Atraso na realização de exames piora situação

O retorno do atendimento nos corredores do Walfredo Gurgel foi diagnosticado pela Secretaria Estadual de Saúde em meados de julho de 2009. Entre essa data e fevereiro desse ano, uma comissão especial conseguiu controlar a superlotação do Hospital, através de um trabalho rigoroso na regulação. Contudo, o êxito durou pouco. No dia 20 de julho, a Sesap enviou ao Conselho Regional de Medicina um ofício requisitando fiscalização no Walfredo Gurgel. Nesse documento, assinado pelo secretário estadual de Saúde, George Antunes, a Sesap admitiu a volta do problema.

O motivo apontado pela Secretaria foi a permanência, por tempo superior ao necessário, dos pacientes nos leitos do Hospital. Diz um trecho do documento: “Importante mencionar que um dos fatores indicados pela referida equipe quanto ao excesso de pacientes internados no HWG foi a excessiva demora na alta dos pacientes internados nas enfermarias”. Durante uma visita ao Hospital, George Antunes encontrou o caso de uma paciente com aparente bom estado de saúde ainda internada no Hospital.

O Cremern realizou a fiscalização, segundo declarou o presidente do Conselho, Luiz Eduardo Barbalho. Dentro do Hospital, não foi encontrado nenhum deslize ético, ou seja os responsáveis pela “excessiva demora na alta de pacientes” não eram os médicos. Mas as condições de trabalho. “É uma questão administrativa, uma falha na gestão do Walfredo Gurgel”, diz Luiz Eduardo.

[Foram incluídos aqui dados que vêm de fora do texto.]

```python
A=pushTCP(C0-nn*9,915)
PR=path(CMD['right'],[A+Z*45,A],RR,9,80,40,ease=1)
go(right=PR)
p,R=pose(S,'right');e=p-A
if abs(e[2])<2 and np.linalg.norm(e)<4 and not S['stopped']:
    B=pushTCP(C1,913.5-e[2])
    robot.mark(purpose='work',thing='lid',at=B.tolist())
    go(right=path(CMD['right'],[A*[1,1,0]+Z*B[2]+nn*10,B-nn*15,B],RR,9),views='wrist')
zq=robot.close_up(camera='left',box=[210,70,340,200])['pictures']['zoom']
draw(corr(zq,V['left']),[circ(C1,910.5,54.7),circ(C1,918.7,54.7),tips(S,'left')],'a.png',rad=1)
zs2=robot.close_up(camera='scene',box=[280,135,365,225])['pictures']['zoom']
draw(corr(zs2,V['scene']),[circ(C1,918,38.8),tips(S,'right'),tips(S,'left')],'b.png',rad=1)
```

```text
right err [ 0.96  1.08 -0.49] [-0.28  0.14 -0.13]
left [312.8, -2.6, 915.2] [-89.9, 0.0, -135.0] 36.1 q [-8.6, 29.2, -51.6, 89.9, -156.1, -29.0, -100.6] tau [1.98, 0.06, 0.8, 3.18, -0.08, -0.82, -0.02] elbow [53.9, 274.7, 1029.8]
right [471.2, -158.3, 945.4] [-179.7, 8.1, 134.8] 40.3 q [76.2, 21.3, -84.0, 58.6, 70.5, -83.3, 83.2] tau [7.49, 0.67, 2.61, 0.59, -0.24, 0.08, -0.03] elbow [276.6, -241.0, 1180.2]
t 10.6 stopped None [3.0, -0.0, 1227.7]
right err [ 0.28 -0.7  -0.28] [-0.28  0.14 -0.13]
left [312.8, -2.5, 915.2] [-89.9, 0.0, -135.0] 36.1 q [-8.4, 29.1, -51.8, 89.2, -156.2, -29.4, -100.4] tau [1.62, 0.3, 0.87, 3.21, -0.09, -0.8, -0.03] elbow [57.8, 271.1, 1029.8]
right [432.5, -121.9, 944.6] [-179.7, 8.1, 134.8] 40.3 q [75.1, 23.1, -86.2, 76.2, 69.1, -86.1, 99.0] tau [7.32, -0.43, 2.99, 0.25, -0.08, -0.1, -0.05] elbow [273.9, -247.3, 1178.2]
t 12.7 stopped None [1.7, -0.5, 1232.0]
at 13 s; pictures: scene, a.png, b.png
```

O chefe de fiscalização, Jeancarlo Cavalcanti, complementou dizendo que o atraso na realização de exames de alta complexidade contribui com o problema.

De acordo com a chefe de gabinete da Secretaria Estadual de Saúde, Romy Christine, a comissão de acompanhamento específica para a superlotação do Walfredo Gurgel voltará a trabalhar amanhã, após três meses de paralisação causada pela saída de dois servidores. Com isso, espera-se conseguir agilizar a alta dos pacientes já recuperados e diminuir a superlotação no Hospital. A direção do Walfredo Gurgel também foi procurada, mas preferiu não se pronunciar.

Falta de medicamentos tem sido constante

A falta de medicamentos no Rio Grande do Norte tem sido uma  constante. No dia 25 de agosto, a TN divulgou o sofrimento de pacientes com Alzheimer que estão sem receber os remédios Erans de 5 mg e Exelon, 1.6 mg, em falta na Central de Agentes Terapêuticos – Unicat.  A promotora de Justiça do Idoso, Iadya Gama Maio, instaurou inquérito civil para apurar a falta de medicamentos na Central há 5 meses.

Os medicamentos que estão faltando tem como princípio ativo a Donepezila e a Rivastigmina, inibidores de enzimas que atacam regiões do cérebro responsáveis por transmitir impulsos nervosos. Sem o tratamento, os pacientes apresentam uma avanço nos lapsos de memórias,  uma das características da doença, ao provocar o esquecimento da memória passada e recente.

Para a psiquiatra Euglena Lessa a falta do remédio atrapalha o tratamento, por causa da rápida evolução da doença. “Sem cura o Alzheimer tem que ser combatido com os remédios, somado a um tratamento multidisciplinar, através de uma equipe formada por diversos profissionais, desde geriatras até fisioterapeutas”.

A médica disse que a composição dos remédios de combate ao Alzheimer é diferente de acordo com o princípio ativo. “Cada um age em uma enzima específica, por isso não pode ser substituído um pelo outro”.

A promotora disse que a secretaria tinha alegado falta de recursos para aquisição desses medicamentos, além da burocracia nos processos de compra. A assessoria de comunicação da Sesap confirmou que o empenho foi realizado e que a situação será normalizada.